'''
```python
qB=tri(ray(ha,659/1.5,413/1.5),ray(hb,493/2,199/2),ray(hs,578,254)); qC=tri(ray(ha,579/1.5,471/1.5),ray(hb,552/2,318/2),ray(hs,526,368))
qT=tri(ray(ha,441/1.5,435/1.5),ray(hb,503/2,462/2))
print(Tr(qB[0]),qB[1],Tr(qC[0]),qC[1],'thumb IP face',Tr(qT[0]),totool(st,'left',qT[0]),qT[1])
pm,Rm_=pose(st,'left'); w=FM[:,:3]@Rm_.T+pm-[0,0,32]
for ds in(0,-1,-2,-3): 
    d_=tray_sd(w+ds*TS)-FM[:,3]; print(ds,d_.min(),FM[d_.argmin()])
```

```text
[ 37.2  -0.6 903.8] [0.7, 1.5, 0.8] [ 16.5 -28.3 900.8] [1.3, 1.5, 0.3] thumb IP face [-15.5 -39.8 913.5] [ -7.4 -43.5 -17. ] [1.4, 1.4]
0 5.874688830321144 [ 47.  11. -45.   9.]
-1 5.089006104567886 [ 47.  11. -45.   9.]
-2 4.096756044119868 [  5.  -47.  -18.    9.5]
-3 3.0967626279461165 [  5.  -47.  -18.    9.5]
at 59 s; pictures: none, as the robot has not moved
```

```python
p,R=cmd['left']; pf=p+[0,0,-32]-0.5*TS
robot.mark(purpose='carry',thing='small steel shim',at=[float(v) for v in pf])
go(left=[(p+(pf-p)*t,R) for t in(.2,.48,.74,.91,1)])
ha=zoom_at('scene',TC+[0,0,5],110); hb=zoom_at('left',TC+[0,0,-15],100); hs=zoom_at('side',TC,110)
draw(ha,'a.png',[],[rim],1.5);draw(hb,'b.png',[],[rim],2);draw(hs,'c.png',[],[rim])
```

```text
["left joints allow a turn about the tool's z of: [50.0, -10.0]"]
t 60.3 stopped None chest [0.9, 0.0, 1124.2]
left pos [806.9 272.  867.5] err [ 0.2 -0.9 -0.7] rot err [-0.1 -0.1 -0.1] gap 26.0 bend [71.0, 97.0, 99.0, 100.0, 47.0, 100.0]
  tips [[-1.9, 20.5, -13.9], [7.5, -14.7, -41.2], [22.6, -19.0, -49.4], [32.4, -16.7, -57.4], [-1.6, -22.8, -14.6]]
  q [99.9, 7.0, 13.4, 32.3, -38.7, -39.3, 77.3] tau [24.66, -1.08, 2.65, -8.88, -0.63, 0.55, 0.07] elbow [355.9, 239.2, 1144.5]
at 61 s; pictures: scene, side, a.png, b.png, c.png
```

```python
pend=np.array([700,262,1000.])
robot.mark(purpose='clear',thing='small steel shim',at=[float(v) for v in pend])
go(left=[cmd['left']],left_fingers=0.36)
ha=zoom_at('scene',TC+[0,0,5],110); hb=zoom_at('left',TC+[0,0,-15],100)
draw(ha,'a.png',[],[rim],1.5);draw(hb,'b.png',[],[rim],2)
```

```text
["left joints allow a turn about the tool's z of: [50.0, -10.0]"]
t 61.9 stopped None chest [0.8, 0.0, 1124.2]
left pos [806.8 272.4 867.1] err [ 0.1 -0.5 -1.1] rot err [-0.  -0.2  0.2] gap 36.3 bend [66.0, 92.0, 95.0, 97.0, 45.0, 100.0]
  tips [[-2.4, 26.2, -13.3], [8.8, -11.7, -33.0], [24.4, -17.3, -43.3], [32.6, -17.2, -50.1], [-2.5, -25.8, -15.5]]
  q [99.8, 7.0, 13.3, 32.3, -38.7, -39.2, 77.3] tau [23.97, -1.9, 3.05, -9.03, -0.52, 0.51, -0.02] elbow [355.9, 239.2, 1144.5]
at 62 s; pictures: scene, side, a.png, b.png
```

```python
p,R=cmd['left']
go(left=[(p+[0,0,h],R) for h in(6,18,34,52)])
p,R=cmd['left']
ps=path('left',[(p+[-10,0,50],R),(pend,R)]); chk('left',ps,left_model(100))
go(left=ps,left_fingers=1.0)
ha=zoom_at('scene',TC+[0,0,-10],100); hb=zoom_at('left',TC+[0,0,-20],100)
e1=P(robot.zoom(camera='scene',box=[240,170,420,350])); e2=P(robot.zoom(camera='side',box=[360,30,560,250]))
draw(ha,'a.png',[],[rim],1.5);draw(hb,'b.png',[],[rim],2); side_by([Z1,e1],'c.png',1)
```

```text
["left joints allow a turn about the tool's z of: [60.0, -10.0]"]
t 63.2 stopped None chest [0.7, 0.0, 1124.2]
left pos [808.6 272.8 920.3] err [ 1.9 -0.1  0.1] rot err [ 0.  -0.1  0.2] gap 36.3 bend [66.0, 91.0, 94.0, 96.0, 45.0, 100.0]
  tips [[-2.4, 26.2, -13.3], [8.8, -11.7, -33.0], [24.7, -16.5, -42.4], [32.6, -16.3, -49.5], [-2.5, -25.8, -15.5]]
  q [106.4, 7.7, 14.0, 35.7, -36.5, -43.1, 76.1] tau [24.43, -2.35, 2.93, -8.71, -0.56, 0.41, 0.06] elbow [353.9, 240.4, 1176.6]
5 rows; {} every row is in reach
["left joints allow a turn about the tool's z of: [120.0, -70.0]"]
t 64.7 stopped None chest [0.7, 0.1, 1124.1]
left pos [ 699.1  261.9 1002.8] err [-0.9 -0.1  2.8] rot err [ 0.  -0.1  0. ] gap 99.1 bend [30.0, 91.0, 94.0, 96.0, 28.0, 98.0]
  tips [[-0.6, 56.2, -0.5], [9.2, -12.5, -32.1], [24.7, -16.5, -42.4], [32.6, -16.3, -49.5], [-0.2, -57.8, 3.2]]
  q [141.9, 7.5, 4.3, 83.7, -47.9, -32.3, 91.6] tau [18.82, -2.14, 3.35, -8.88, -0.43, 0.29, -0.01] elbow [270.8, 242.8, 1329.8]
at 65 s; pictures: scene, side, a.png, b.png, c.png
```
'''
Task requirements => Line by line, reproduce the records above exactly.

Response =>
```python
qB=tri(ray(ha,659/1.5,413/1.5),ray(hb,493/2,199/2),ray(hs,578,254)); qC=tri(ray(ha,579/1.5,471/1.5),ray(hb,552/2,318/2),ray(hs,526,368))
qT=tri(ray(ha,441/1.5,435/1.5),ray(hb,503/2,462/2))
print(Tr(qB[0]),qB[1],Tr(qC[0]),qC[1],'thumb IP face',Tr(qT[0]),totool(st,'left',qT[0]),qT[1])
pm,Rm_=pose(st,'left'); w=FM[:,:3]@Rm_.T+pm-[0,0,32]
for ds in(0,-1,-2,-3): 
    d_=tray_sd(w+ds*TS)-FM[:,3]; print(ds,d_.min(),FM[d_.argmin()])
```

```text
[ 37.2  -0.6 903.8] [0.7, 1.5, 0.8] [ 16.5 -28.3 900.8] [1.3, 1.5, 0.3] thumb IP face [-15.5 -39.8 913.5] [ -7.4 -43.5 -17. ] [1.4, 1.4]
0 5.874688830321144 [ 47.  11. -45.   9.]
-1 5.089006104567886 [ 47.  11. -45.   9.]
-2 4.096756044119868 [  5.  -47.  -18.    9.5]
-3 3.0967626279461165 [  5.  -47.  -18.    9.5]
at 59 s; pictures: none, as the robot has not moved
```

```python
p,R=cmd['left']; pf=p+[0,0,-32]-0.5*TS
robot.mark(purpose='carry',thing='small steel shim',at=[float(v) for v in pf])
go(left=[(p+(pf-p)*t,R) for t in(.2,.48,.74,.91,1)])
ha=zoom_at('scene',TC+[0,0,5],110); hb=zoom_at('left',TC+[0,0,-15],100); hs=zoom_at('side',TC,110)
draw(ha,'a.png',[],[rim],1.5);draw(hb,'b.png',[],[rim],2);draw(hs,'c.png',[],[rim])
```

```text
["left joints allow a turn about the tool's z of: [50.0, -10.0]"]
t 60.3 stopped None chest [0.9, 0.0, 1124.2]
left pos [806.9 272.  867.5] err [ 0.2 -0.9 -0.7] rot err [-0.1 -0.1 -0.1] gap 26.0 bend [71.0, 97.0, 99.0, 100.0, 47.0, 100.0]
  tips [[-1.9, 20.5, -13.9], [7.5, -14.7, -41.2], [22.6, -19.0, -49.4], [32.4, -16.7, -57.4], [-1.6, -22.8, -14.6]]
  q [99.9, 7.0, 13.4, 32.3, -38.7, -39.3, 77.3] tau [24.66, -1.08, 2.65, -8.88, -0.63, 0.55, 0.07] elbow [355.9, 239.2, 1144.5]
at 61 s; pictures: scene, side, a.png, b.png, c.png
```

```python
pend=np.array([700,262,1000.])
robot.mark(purpose='clear',thing='small steel shim',at=[float(v) for v in pend])
go(left=[cmd['left']],left_fingers=0.36)
ha=zoom_at('scene',TC+[0,0,5],110); hb=zoom_at('left',TC+[0,0,-15],100)
draw(ha,'a.png',[],[rim],1.5);draw(hb,'b.png',[],[rim],2)
```

```text
["left joints allow a turn about the tool's z of: [50.0, -10.0]"]
t 61.9 stopped None chest [0.8, 0.0, 1124.2]
left pos [806.8 272.4 867.1] err [ 0.1 -0.5 -1.1] rot err [-0.  -0.2  0.2] gap 36.3 bend [66.0, 92.0, 95.0, 97.0, 45.0, 100.0]
  tips [[-2.4, 26.2, -13.3], [8.8, -11.7, -33.0], [24.4, -17.3, -43.3], [32.6, -17.2, -50.1], [-2.5, -25.8, -15.5]]
  q [99.8, 7.0, 13.3, 32.3, -38.7, -39.2, 77.3] tau [23.97, -1.9, 3.05, -9.03, -0.52, 0.51, -0.02] elbow [355.9, 239.2, 1144.5]
at 62 s; pictures: scene, side, a.png, b.png
```

```python
p,R=cmd['left']
go(left=[(p+[0,0,h],R) for h in(6,18,34,52)])
p,R=cmd['left']
ps=path('left',[(p+[-10,0,50],R),(pend,R)]); chk('left',ps,left_model(100))
go(left=ps,left_fingers=1.0)
ha=zoom_at('scene',TC+[0,0,-10],100); hb=zoom_at('left',TC+[0,0,-20],100)
e1=P(robot.zoom(camera='scene',box=[240,170,420,350])); e2=P(robot.zoom(camera='side',box=[360,30,560,250]))
draw(ha,'a.png',[],[rim],1.5);draw(hb,'b.png',[],[rim],2); side_by([Z1,e1],'c.png',1)
```

```text
["left joints allow a turn about the tool's z of: [60.0, -10.0]"]
t 63.2 stopped None chest [0.7, 0.0, 1124.2]
left pos [808.6 272.8 920.3] err [ 1.9 -0.1  0.1] rot err [ 0.  -0.1  0.2] gap 36.3 bend [66.0, 91.0, 94.0, 96.0, 45.0, 100.0]
  tips [[-2.4, 26.2, -13.3], [8.8, -11.7, -33.0], [24.7, -16.5, -42.4], [32.6, -16.3, -49.5], [-2.5, -25.8, -15.5]]
  q [106.4, 7.7, 14.0, 35.7, -36.5, -43.1, 76.1] tau [24.43, -2.35, 2.93, -8.71, -0.56, 0.41, 0.06] elbow [353.9, 240.4, 1176.6]
5 rows; {} every row is in reach
["left joints allow a turn about the tool's z of: [120.0, -70.0]"]
t 64.7 stopped None chest [0.7, 0.1, 1124.1]
left pos [ 699.1  261.9 1002.8] err [-0.9 -0.1  2.8] rot err [ 0.  -0.1  0. ] gap 99.1 bend [30.0, 91.0, 94.0, 96.0, 28.0, 98.0]
  tips [[-0.6, 56.2, -0.5], [9.2, -12.5, -32.1], [24.7, -16.5, -42.4], [32.6, -16.3, -49.5], [-0.2, -57.8, 3.2]]
  q [141.9, 7.5, 4.3, 83.7, -47.9, -32.3, 91.6] tau [18.82, -2.14, 3.35, -8.88, -0.43, 0.29, -0.01] elbow [270.8, 242.8, 1329.8]
at 65 s; pictures: scene, side, a.png, b.png, c.png
```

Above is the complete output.